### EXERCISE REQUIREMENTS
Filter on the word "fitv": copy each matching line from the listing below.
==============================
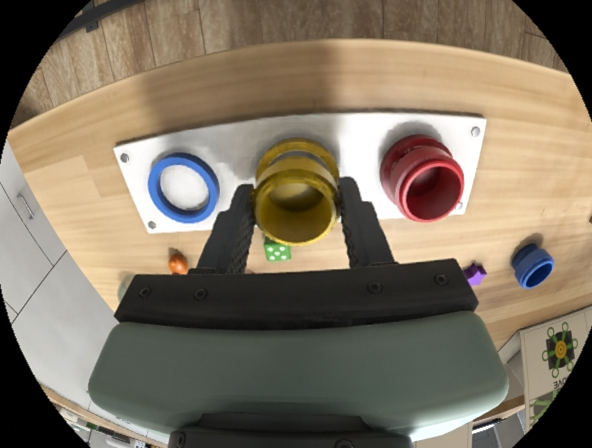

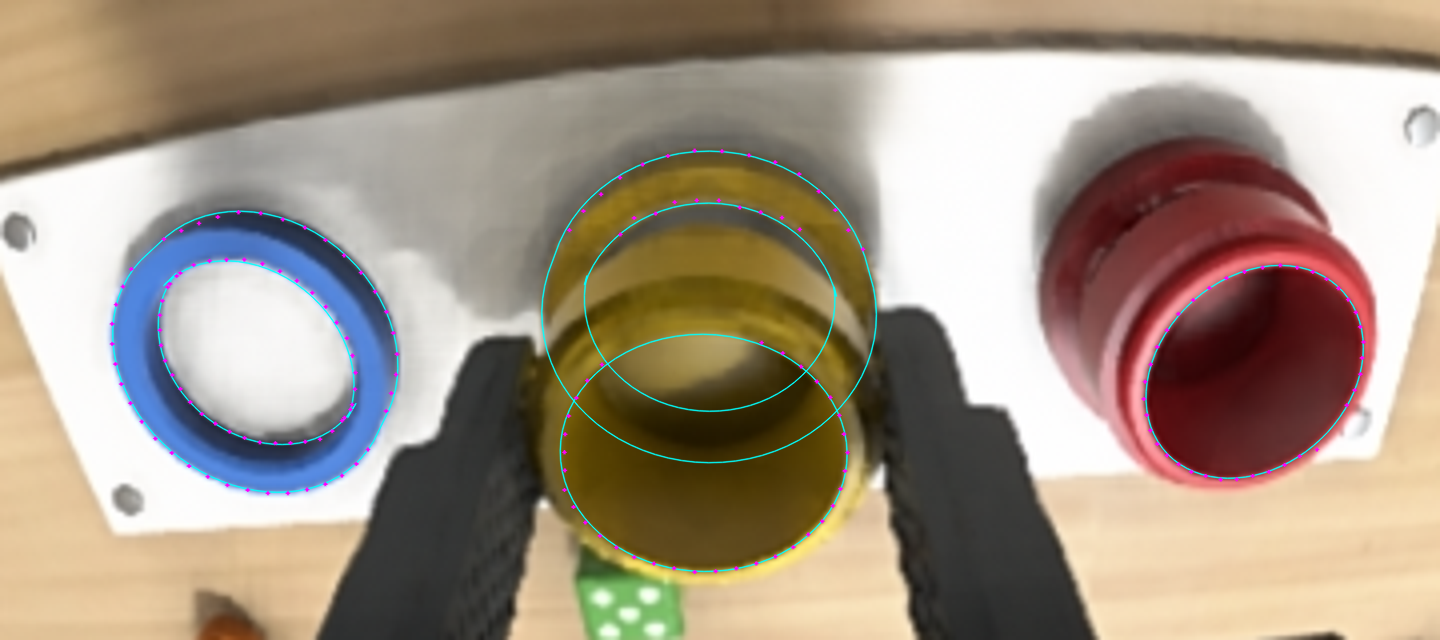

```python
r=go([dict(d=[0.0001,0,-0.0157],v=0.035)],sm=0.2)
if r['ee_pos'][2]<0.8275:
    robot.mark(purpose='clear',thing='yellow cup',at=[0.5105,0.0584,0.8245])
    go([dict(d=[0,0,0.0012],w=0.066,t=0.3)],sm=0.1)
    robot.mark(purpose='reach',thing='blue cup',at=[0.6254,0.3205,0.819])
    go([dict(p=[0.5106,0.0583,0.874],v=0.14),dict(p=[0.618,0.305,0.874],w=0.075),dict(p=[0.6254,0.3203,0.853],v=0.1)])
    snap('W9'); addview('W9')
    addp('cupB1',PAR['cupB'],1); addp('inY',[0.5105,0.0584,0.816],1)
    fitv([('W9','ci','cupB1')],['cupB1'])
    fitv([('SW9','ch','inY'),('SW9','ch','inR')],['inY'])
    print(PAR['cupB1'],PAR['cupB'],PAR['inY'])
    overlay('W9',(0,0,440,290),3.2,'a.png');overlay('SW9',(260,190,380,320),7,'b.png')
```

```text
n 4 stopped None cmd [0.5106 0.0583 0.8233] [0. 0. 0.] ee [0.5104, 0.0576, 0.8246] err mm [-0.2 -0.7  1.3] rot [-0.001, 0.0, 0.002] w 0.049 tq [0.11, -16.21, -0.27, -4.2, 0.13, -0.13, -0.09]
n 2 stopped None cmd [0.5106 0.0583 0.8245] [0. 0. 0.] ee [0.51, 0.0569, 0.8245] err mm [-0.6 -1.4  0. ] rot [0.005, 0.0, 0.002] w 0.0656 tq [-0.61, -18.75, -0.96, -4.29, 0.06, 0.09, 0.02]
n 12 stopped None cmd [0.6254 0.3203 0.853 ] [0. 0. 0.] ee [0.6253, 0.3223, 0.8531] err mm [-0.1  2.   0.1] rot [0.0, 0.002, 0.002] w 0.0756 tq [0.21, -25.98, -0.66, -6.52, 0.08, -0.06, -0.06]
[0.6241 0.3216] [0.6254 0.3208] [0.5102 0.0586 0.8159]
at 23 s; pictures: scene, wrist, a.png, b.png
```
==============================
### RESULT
    fitv([('W9','ci','cupB1')],['cupB1'])
    fitv([('SW9','ch','inY'),('SW9','ch','inR')],['inY'])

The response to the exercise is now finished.